Having attended to yet another stinky detail of Addison’s legacy, I knew I had to say something to Aunt Daisy.

So over supper one night that week I said, “Oh by the way, Aunt Daisy. I had a lawyer write a letter to Heather Parke telling her she wasn’t entitled to a dime and that if she harassed you ever again we’d have her locked up.”

There was a pregnant pause in the conversation.

“Good! Thank you!”

“That’s my girl,” Ella said.

“I don’t know why I ever worried about you, Cate. You seem to be managing life very well.”

“Thank you! I’m just putting one foot in front of the other the way you taught me to.”

Sara and Russ were thrilled to hear about Aunt Daisy’s recovery and that I was taking over her business. And Sara was especially excited that I was attempting to write a play. We had talked last night for more than an hour.

She said, “I remember when I was a little girl you used to say that all the time, that you wanted to write.”

“It’s still true,” I said.

“Remember all those silly plays we used to make up?”

“I sure do. There was a lot of laughing around the house in those days.”

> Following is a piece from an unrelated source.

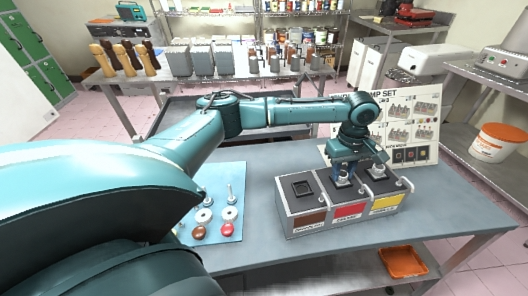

“Well, if making up stories makes you happy, maybe that’s what you ought to be doing?”

Out of the mouths of babes, like they say.

So there I was, with my morning coffee, sitting on the chair at the desk allegedly used by the Heywards to write Mamba’s Daughters, writing about the Heywards themselves. I decided to call my play Folly Beach. The subtitle would be A One-Woman Show with Images. The story Dorothy Heyward wanted me to tell, or so I thought, was about the deep love she felt for DuBose, which bloomed the first moment she met him and then became all-consuming. Okay, I thought, where to begin? Well, she’s dead, I thought, so we have to bring her back to life so why not start in the cemetery? If anyone had a sense of humor, it was Dorothy Heyward and she would think it was a riot to rise from her grave, dust herself off, and set the record straight on a few things. Wait! Would she? Crap! Well, my lack of conviction was going to be a huge problem so I knew I’d better decide what it was I really thought and go with it. Scene: St. Philips Cemetery, Charleston, South Carolina . . .

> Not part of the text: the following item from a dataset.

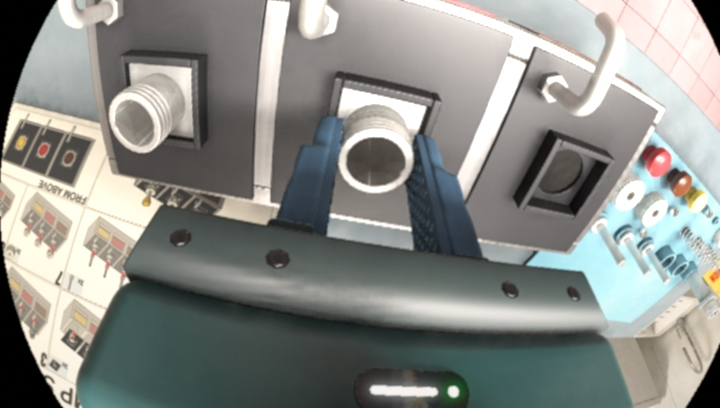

I was on my way. The floodgates were officially open.

I wrote and wrote, the story gushing out of me in twists and turns like the white water of the Chattahoochee River. I laughed, loving the fact that I was helping Dorothy tell the world so many things they did not know about her, about DuBose, his mother, George Gershwin, and on and on. I was having the most exhilarating time of my life! I stopped for a moment and thought, people made money like this? Incredible!

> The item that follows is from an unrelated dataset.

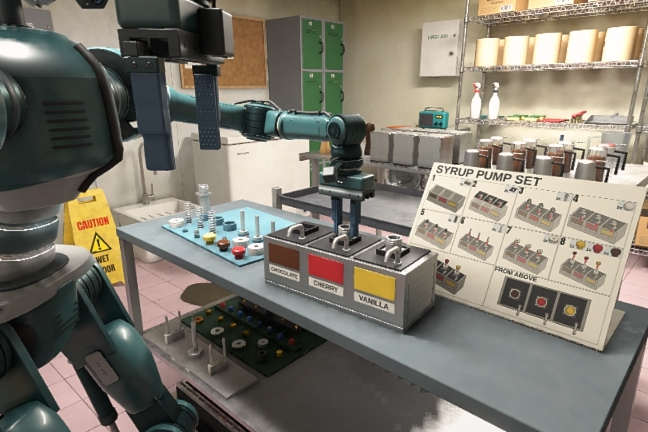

I did not hear the knock on the door so when I looked up to see John in the doorway of my room I nearly screamed.

“Oh!” I jumped in surprise.

“Sorry. Oh, gosh, I’m so sorry. I’ve been knocking on the door for five minutes. Then you didn’t answer your cell and I thought, oh please, don’t let anything have happened to you so I just walked in.”

“No! It’s fine. I was just . . .”

“In the zone, Cate. That’s what they call it when you’re writing and you tune out the whole world. Let me see what you’ve got.”

“What? Oh, no! I can’t. It’s just a draft!”

“I read drafts for a living. Remember?”